At the end of roasting, coffee and cacao both require rapid cooling, or quenching, to halt the process. Both lose a significant amount of weight during the roast due primarily to moisture loss — I expect to lose 5% in cacao and up to 14% in coffee. In addition to moisture loss, coffee also releases "chaff" — its paper-thin husk — during the roast. Cacao’s more substantial shell requires additional processing (winnowing) to remove. The transformation into finished chocolate requires several steps after roasting; and while coffee brewing is an art and science itself, roasting, with all its subtlety, is the primary processing step. Freshness is considered key to optimal coffee flavor, but just-roasted beans are typically aged for a day or two (or up to a week) before grinding and brewing to allow for the de-gassing of carbon dioxide created during the roasting process. Finished chocolate is often aged, too, as flavors do shift over time, though there is little published research to explain how those flavors change.
I’ve come to appreciate both approaches necessary when working with coffee and chocolate — and I find that better understanding one helps inform how I view the other. I like to say that the more I learn about cacao and chocolate, the more I realize I don’t know, and as I continue down the path of coffee that statement rings doubly true, as slight variations of the green beans or a few seconds in the roaster might translate into a very different cup.
Pursue a career in chocolate with ICE's Pastry & Baking Arts program.
Coffee and Chocolate
Submitted by Annamarue canadeo on May 9, 2021 5:25am
We never realize the sultilties of making good coffee and good chocolate.. fascinating,,, thanks
Chocolate & Coffee
Submitted by Daniel Cosgriffe on May 11, 2021 7:14pm
As a former pastry chef, wish I could afford much higher quality chocolate, however, I work with 70% callebaut, almost a couverture chocolate. As a rule when making hot chocolate for my Love, I will caramelize the organic sugar, use a vanilla bean or two, a few tbs of butter, always adding some Himalayan salt, a cinnamon stick or two and then sometimes adding some or all of powdered ginger, cloves or nutmeg in varying amounts. I also use goat milk and never go beyond heating this all up but for a few bubbles, never boiling and burning the chocolate. All this all makes a decent hot chocolate.

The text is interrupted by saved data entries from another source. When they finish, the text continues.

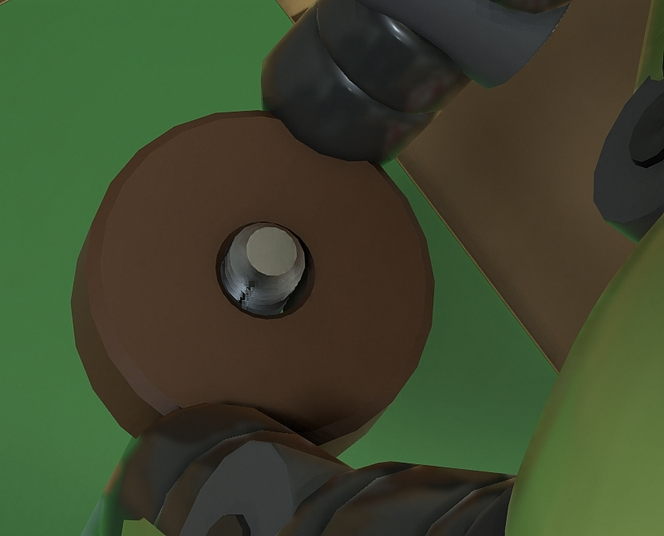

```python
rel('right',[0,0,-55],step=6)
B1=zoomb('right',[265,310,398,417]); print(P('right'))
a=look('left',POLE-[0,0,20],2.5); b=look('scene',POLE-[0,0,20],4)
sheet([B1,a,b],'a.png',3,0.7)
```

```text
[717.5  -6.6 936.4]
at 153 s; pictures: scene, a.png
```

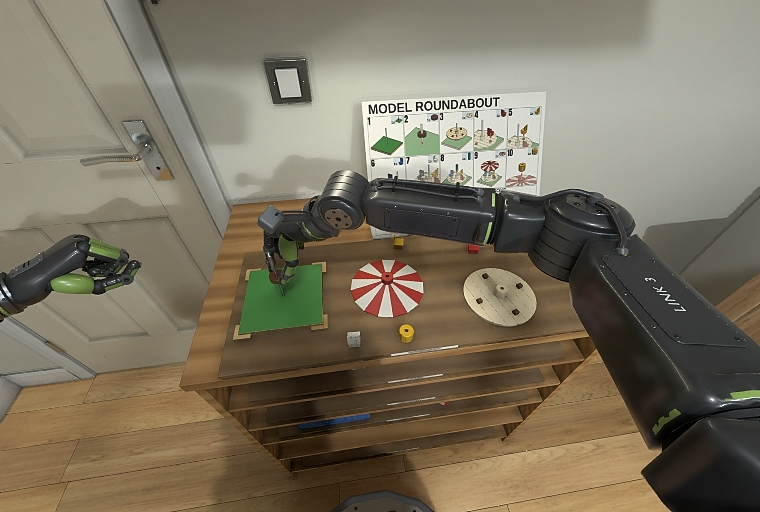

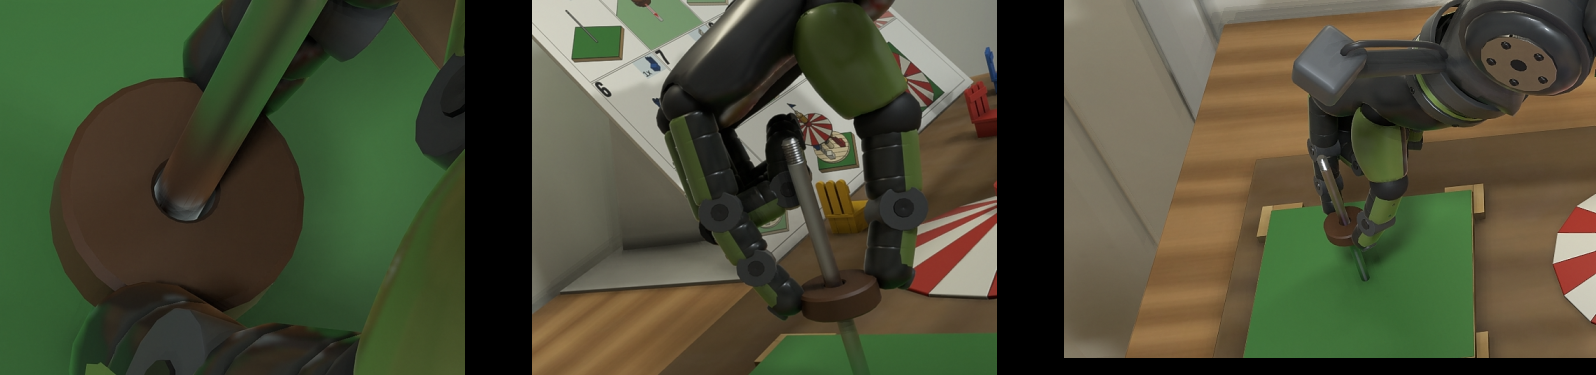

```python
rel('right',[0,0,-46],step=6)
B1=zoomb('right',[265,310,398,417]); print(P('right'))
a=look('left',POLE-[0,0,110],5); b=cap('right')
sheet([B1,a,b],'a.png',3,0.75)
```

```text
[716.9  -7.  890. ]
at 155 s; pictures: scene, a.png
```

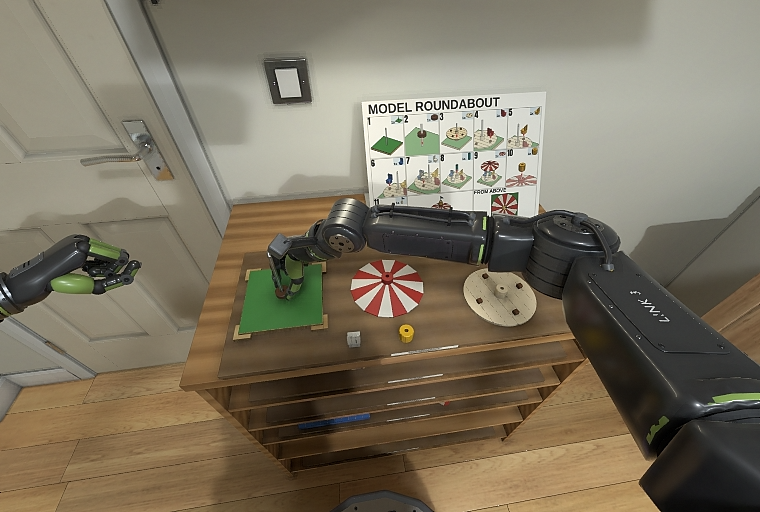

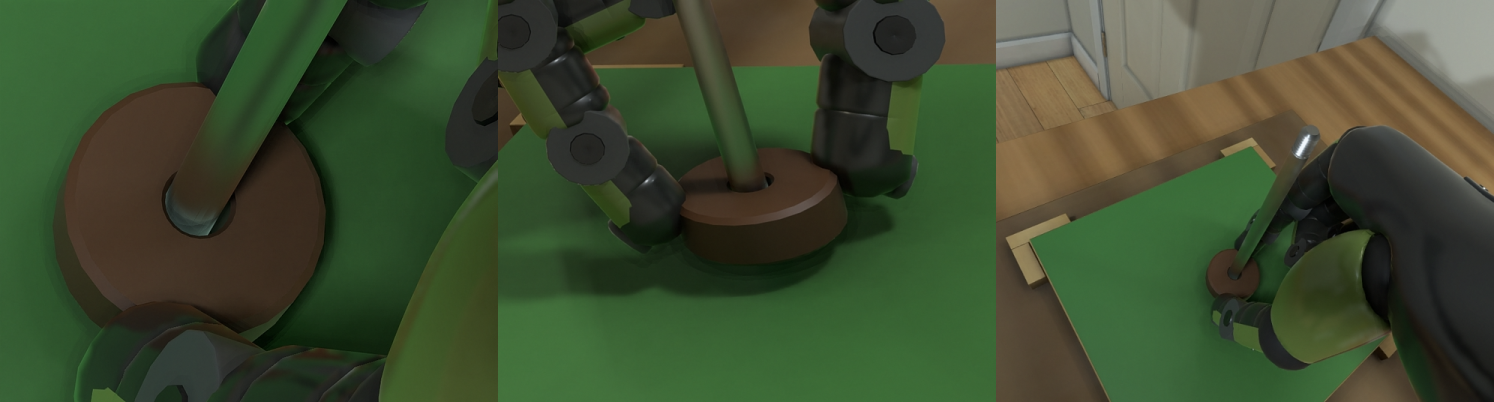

And then I’m able to acquire amazing coffees from a great shop here in Toronto called The Coffee Bouquets. This place has coffees from the Himalayan Mountains and the Galápagos Islands and everywhere in-between. Some of my favourites are Kaffa from Ethiopia and beans from the Flores Island in Indonesia, but one that makes amazing mocha and is great with a little 10% cream are coffee beans from Cuba. I’m not always able to get Cuban beans, but when I can I’m generally in heaven. Heck my partner likes her mocha 2/3rds hot chocolate and 1/3rd coffee and can still taste the amazing coffee!